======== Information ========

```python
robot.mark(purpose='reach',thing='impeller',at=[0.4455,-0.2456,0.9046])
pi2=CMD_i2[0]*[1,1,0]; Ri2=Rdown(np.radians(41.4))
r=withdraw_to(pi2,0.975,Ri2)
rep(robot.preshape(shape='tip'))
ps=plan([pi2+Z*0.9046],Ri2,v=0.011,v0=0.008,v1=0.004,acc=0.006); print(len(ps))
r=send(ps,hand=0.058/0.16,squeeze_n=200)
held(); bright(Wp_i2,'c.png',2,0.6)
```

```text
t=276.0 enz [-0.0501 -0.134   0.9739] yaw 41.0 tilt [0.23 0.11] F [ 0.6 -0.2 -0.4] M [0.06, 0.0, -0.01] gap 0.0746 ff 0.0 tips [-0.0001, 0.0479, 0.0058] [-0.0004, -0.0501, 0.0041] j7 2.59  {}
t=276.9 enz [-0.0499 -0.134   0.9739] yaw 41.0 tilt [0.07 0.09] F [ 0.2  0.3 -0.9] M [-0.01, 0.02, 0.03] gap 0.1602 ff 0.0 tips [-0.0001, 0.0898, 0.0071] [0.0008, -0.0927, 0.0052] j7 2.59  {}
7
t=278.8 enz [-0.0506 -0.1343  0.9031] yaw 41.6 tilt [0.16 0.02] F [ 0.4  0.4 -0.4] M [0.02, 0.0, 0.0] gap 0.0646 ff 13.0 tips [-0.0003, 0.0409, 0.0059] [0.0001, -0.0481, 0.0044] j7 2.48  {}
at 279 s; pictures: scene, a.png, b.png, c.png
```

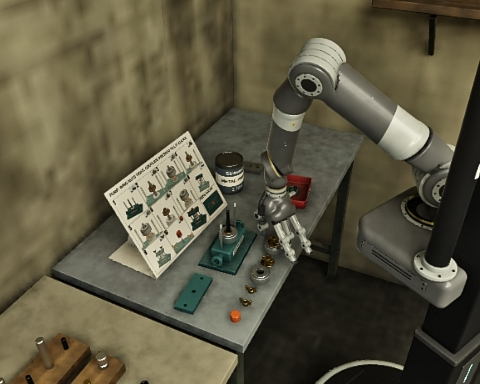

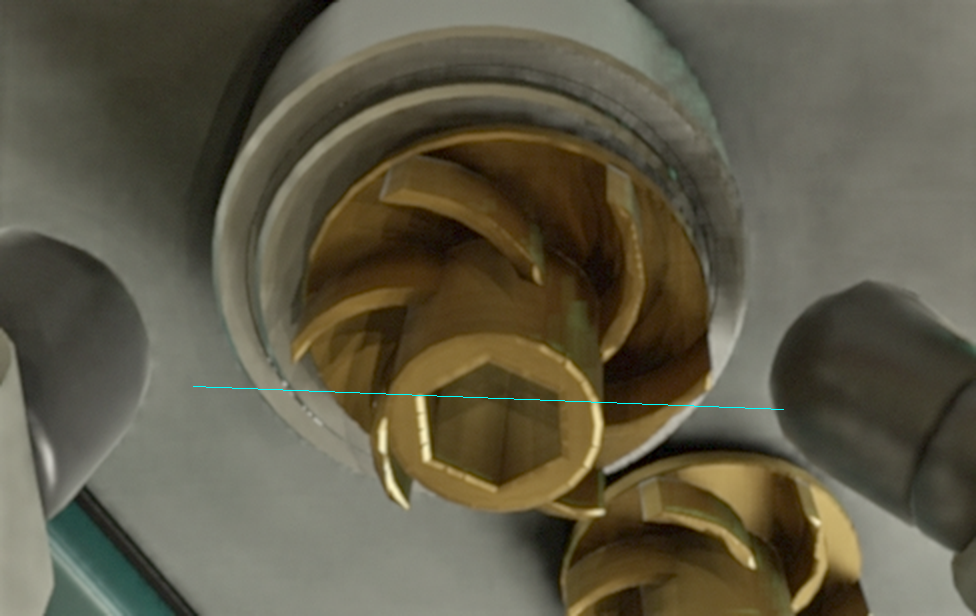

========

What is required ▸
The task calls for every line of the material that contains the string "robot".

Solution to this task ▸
robot.mark(purpose='reach',thing='impeller',at=[0.4455,-0.2456,0.9046])
rep(robot.preshape(shape='tip'))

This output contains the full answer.